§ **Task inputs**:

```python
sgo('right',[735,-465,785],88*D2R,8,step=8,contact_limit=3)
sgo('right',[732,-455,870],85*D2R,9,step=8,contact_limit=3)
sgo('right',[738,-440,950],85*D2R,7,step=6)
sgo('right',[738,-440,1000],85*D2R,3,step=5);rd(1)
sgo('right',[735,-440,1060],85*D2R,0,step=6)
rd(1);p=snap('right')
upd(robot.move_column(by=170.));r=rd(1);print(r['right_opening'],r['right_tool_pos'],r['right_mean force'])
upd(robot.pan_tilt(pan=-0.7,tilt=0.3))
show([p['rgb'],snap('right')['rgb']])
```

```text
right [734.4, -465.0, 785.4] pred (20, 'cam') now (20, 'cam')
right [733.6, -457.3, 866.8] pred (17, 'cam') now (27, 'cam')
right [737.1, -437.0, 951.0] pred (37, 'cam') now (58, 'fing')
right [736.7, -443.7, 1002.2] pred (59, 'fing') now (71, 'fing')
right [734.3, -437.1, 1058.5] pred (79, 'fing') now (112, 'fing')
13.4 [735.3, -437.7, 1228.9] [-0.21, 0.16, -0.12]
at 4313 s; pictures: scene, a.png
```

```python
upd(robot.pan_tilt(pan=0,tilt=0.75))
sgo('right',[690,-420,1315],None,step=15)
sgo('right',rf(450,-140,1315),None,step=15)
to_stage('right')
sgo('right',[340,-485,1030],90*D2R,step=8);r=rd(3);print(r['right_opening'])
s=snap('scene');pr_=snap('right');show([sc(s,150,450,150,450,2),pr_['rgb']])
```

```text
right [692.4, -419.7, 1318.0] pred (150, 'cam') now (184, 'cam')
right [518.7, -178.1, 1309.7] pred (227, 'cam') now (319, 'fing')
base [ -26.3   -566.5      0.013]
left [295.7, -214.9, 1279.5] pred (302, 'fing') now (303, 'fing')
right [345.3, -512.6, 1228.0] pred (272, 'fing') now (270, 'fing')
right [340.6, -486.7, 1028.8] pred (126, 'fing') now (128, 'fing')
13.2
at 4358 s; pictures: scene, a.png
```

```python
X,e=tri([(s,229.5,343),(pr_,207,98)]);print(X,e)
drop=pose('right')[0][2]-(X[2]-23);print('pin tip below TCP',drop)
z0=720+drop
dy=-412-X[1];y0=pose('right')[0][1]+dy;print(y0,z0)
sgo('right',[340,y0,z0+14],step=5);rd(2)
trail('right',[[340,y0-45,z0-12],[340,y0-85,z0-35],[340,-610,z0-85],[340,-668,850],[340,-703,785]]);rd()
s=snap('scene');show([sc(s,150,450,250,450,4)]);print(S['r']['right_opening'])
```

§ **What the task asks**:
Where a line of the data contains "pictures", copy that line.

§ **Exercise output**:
at 4313 s; pictures: scene, a.png
at 4358 s; pictures: scene, a.png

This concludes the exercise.